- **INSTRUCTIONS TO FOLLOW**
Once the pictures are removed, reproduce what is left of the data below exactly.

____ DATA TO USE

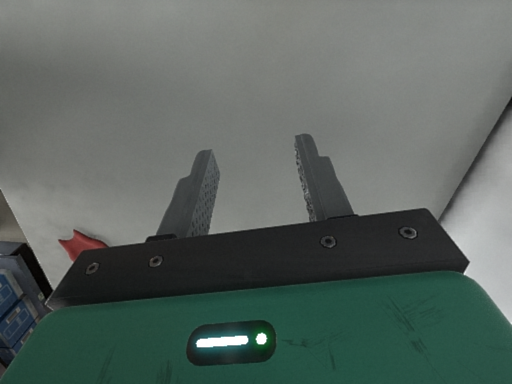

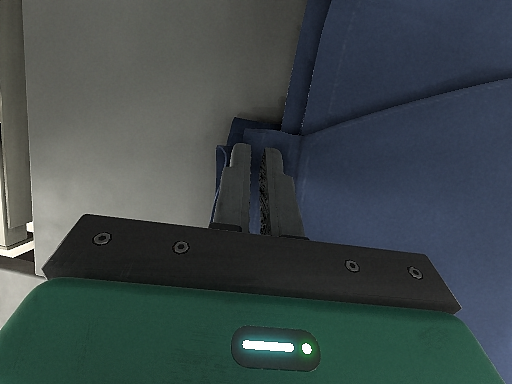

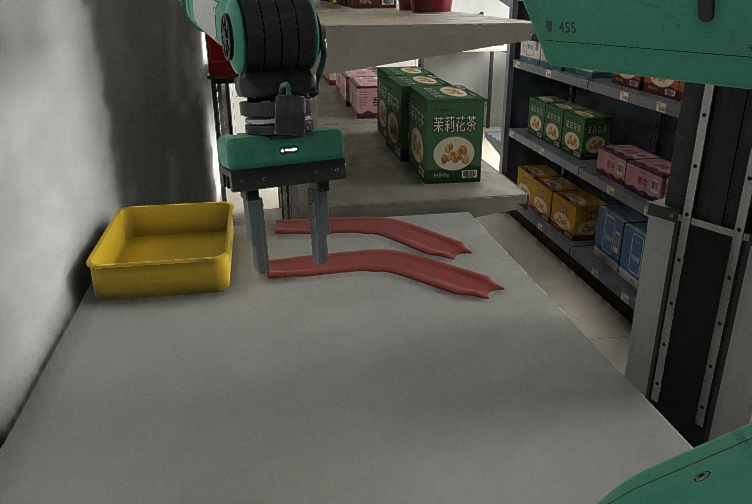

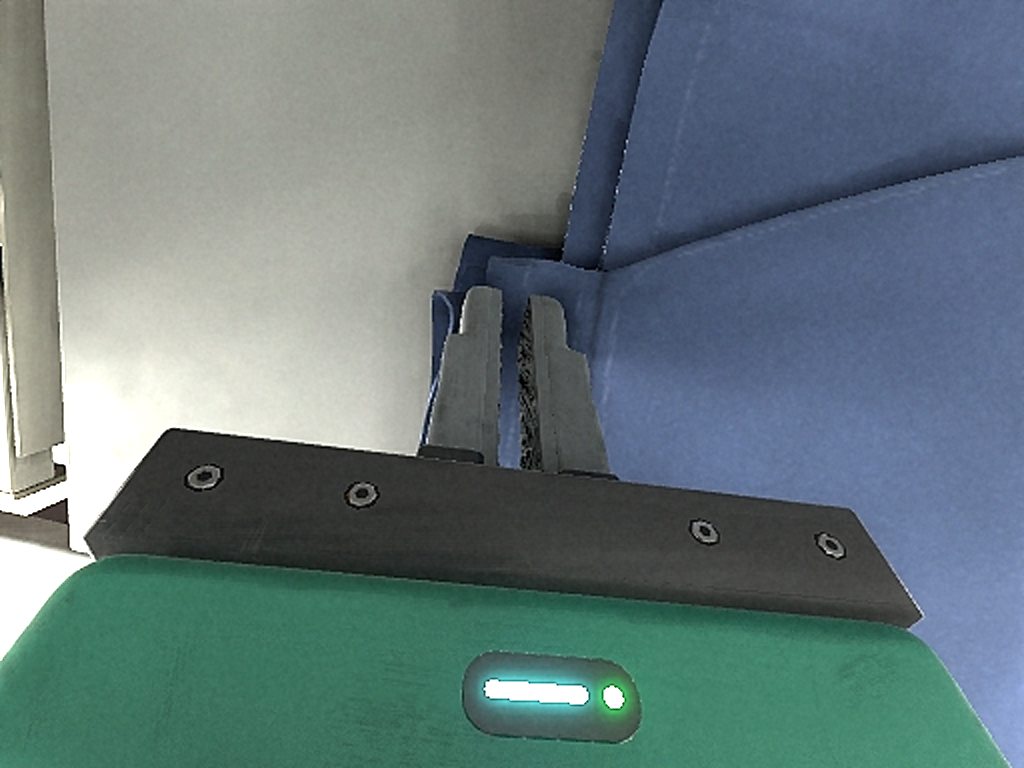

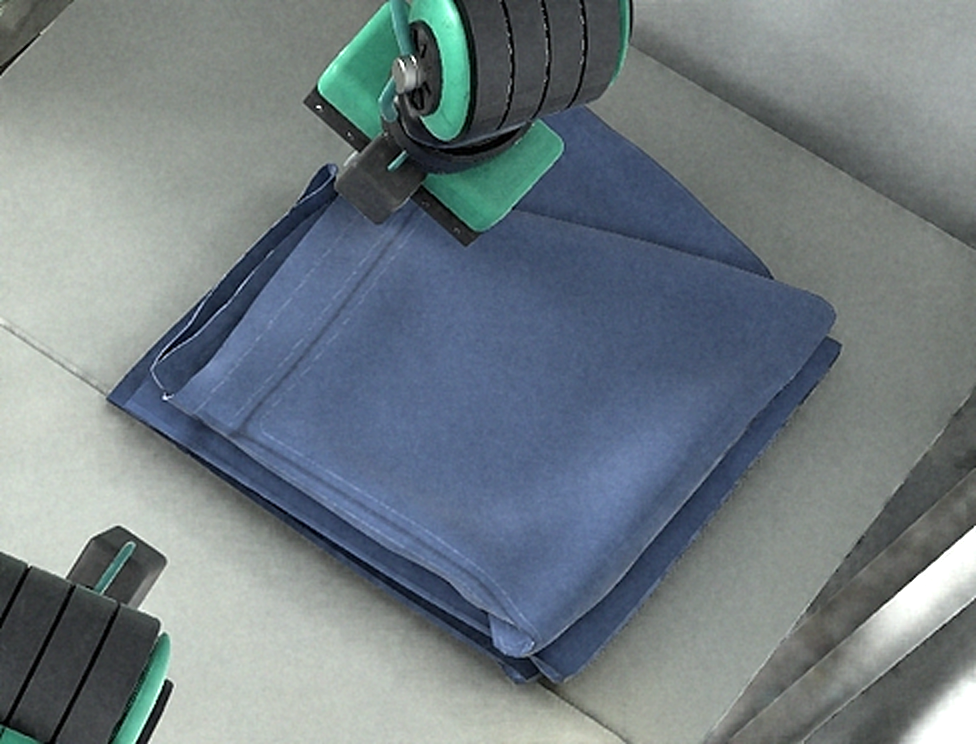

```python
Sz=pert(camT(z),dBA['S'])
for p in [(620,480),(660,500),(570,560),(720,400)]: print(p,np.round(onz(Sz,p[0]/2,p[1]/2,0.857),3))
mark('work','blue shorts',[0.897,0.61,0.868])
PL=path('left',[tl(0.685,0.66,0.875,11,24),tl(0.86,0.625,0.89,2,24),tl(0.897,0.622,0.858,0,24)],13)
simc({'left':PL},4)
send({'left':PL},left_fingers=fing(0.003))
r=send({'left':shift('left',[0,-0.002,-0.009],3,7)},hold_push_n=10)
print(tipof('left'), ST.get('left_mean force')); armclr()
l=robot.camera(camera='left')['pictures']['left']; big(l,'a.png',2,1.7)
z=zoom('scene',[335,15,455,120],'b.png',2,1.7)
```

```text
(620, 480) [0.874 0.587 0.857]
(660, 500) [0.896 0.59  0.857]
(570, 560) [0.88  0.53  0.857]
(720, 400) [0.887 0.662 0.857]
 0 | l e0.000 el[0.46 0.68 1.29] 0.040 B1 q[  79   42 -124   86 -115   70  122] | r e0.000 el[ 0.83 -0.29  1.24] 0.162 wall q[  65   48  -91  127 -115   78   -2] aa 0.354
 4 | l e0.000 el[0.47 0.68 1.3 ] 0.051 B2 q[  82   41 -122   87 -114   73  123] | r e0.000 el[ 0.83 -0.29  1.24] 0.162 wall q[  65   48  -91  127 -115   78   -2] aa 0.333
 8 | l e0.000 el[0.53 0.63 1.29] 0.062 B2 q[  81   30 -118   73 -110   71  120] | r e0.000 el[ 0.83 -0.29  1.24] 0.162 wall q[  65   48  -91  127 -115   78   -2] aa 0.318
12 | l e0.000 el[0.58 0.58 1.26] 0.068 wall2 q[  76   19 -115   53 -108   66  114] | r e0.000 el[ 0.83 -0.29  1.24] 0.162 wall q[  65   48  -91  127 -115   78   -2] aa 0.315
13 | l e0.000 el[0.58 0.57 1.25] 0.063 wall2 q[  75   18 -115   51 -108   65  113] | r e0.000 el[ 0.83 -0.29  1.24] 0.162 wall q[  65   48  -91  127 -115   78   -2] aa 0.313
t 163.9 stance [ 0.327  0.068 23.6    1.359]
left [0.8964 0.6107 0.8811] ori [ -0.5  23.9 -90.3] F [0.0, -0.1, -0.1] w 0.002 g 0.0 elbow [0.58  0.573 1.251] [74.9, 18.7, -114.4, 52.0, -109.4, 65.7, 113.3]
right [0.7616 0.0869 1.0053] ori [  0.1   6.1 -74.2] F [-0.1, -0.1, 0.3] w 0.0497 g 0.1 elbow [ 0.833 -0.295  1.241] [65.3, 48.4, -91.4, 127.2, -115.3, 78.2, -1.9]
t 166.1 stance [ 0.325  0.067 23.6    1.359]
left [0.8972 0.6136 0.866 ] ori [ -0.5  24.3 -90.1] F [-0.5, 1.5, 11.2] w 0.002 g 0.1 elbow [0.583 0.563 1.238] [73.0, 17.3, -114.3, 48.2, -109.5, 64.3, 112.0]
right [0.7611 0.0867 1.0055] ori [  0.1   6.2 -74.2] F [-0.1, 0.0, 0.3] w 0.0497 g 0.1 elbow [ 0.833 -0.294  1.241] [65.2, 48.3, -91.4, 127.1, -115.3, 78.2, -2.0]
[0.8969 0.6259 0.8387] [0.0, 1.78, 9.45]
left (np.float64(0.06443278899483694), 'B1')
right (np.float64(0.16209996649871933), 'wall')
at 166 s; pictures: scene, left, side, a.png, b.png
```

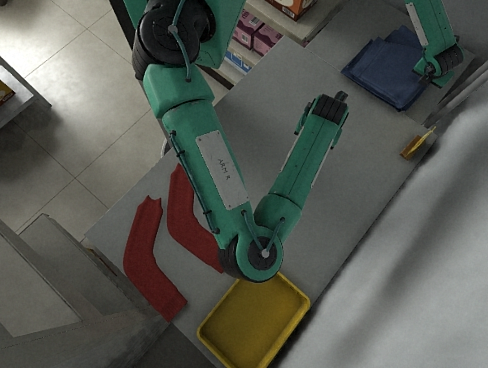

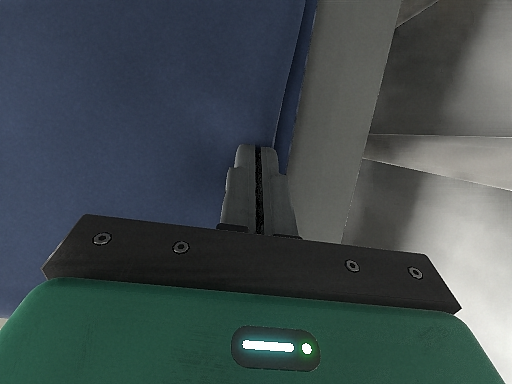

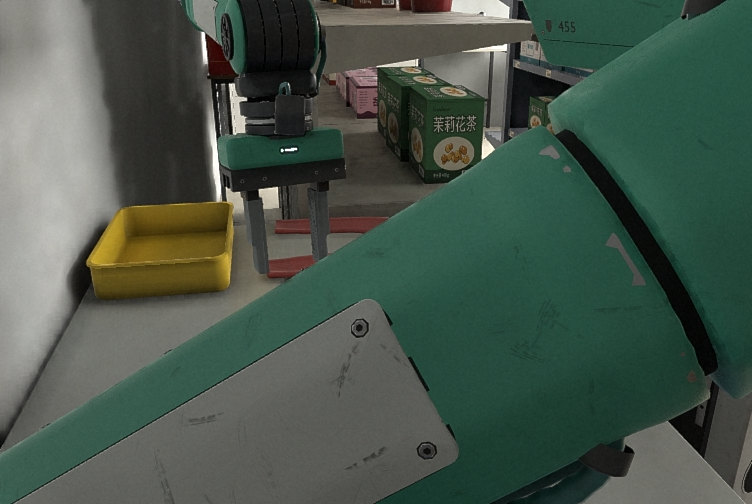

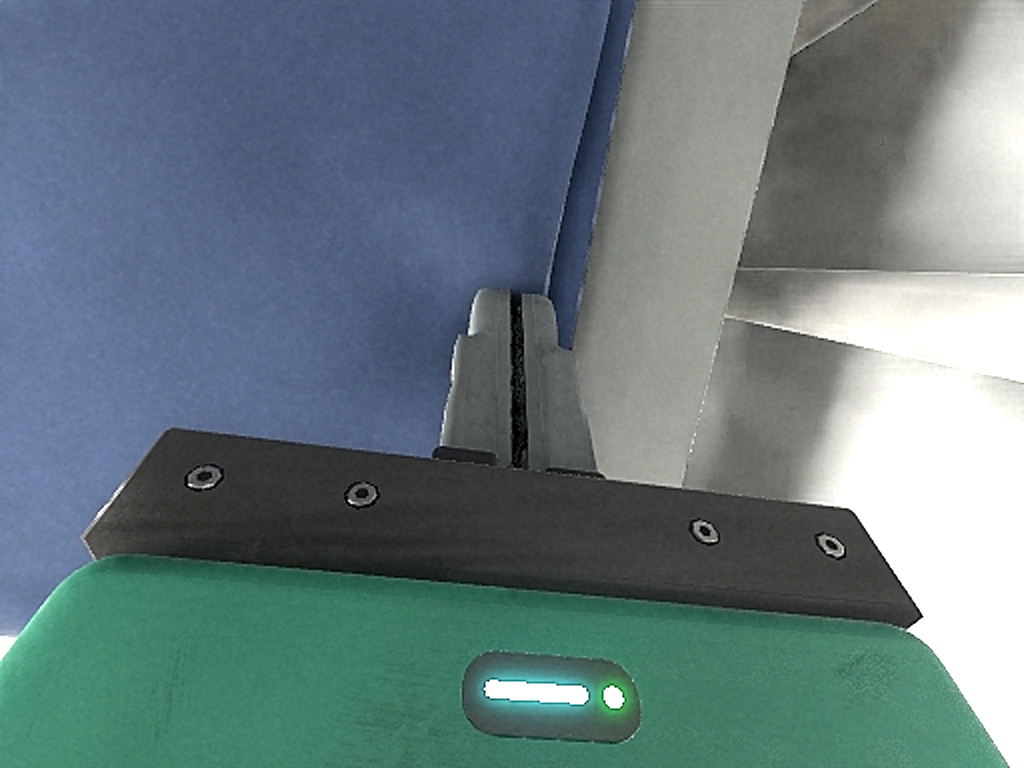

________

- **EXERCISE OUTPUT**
```python
Sz=pert(camT(z),dBA['S'])
for p in [(620,480),(660,500),(570,560),(720,400)]: print(p,np.round(onz(Sz,p[0]/2,p[1]/2,0.857),3))
mark('work','blue shorts',[0.897,0.61,0.868])
PL=path('left',[tl(0.685,0.66,0.875,11,24),tl(0.86,0.625,0.89,2,24),tl(0.897,0.622,0.858,0,24)],13)
simc({'left':PL},4)
send({'left':PL},left_fingers=fing(0.003))
r=send({'left':shift('left',[0,-0.002,-0.009],3,7)},hold_push_n=10)
print(tipof('left'), ST.get('left_mean force')); armclr()
l=robot.camera(camera='left')['pictures']['left']; big(l,'a.png',2,1.7)
z=zoom('scene',[335,15,455,120],'b.png',2,1.7)
```

```text
(620, 480) [0.874 0.587 0.857]
(660, 500) [0.896 0.59  0.857]
(570, 560) [0.88  0.53  0.857]
(720, 400) [0.887 0.662 0.857]
 0 | l e0.000 el[0.46 0.68 1.29] 0.040 B1 q[  79   42 -124   86 -115   70  122] | r e0.000 el[ 0.83 -0.29  1.24] 0.162 wall q[  65   48  -91  127 -115   78   -2] aa 0.354
 4 | l e0.000 el[0.47 0.68 1.3 ] 0.051 B2 q[  82   41 -122   87 -114   73  123] | r e0.000 el[ 0.83 -0.29  1.24] 0.162 wall q[  65   48  -91  127 -115   78   -2] aa 0.333
 8 | l e0.000 el[0.53 0.63 1.29] 0.062 B2 q[  81   30 -118   73 -110   71  120] | r e0.000 el[ 0.83 -0.29  1.24] 0.162 wall q[  65   48  -91  127 -115   78   -2] aa 0.318
12 | l e0.000 el[0.58 0.58 1.26] 0.068 wall2 q[  76   19 -115   53 -108   66  114] | r e0.000 el[ 0.83 -0.29  1.24] 0.162 wall q[  65   48  -91  127 -115   78   -2] aa 0.315
13 | l e0.000 el[0.58 0.57 1.25] 0.063 wall2 q[  75   18 -115   51 -108   65  113] | r e0.000 el[ 0.83 -0.29  1.24] 0.162 wall q[  65   48  -91  127 -115   78   -2] aa 0.313
t 163.9 stance [ 0.327  0.068 23.6    1.359]
left [0.8964 0.6107 0.8811] ori [ -0.5  23.9 -90.3] F [0.0, -0.1, -0.1] w 0.002 g 0.0 elbow [0.58  0.573 1.251] [74.9, 18.7, -114.4, 52.0, -109.4, 65.7, 113.3]
right [0.7616 0.0869 1.0053] ori [  0.1   6.1 -74.2] F [-0.1, -0.1, 0.3] w 0.0497 g 0.1 elbow [ 0.833 -0.295  1.241] [65.3, 48.4, -91.4, 127.2, -115.3, 78.2, -1.9]
t 166.1 stance [ 0.325  0.067 23.6    1.359]
left [0.8972 0.6136 0.866 ] ori [ -0.5  24.3 -90.1] F [-0.5, 1.5, 11.2] w 0.002 g 0.1 elbow [0.583 0.563 1.238] [73.0, 17.3, -114.3, 48.2, -109.5, 64.3, 112.0]
right [0.7611 0.0867 1.0055] ori [  0.1   6.2 -74.2] F [-0.1, 0.0, 0.3] w 0.0497 g 0.1 elbow [ 0.833 -0.294  1.241] [65.2, 48.3, -91.4, 127.1, -115.3, 78.2, -2.0]
[0.8969 0.6259 0.8387] [0.0, 1.78, 9.45]
left (np.float64(0.06443278899483694), 'B1')
right (np.float64(0.16209996649871933), 'wall')
at 166 s; pictures: scene, left, side, a.png, b.png
```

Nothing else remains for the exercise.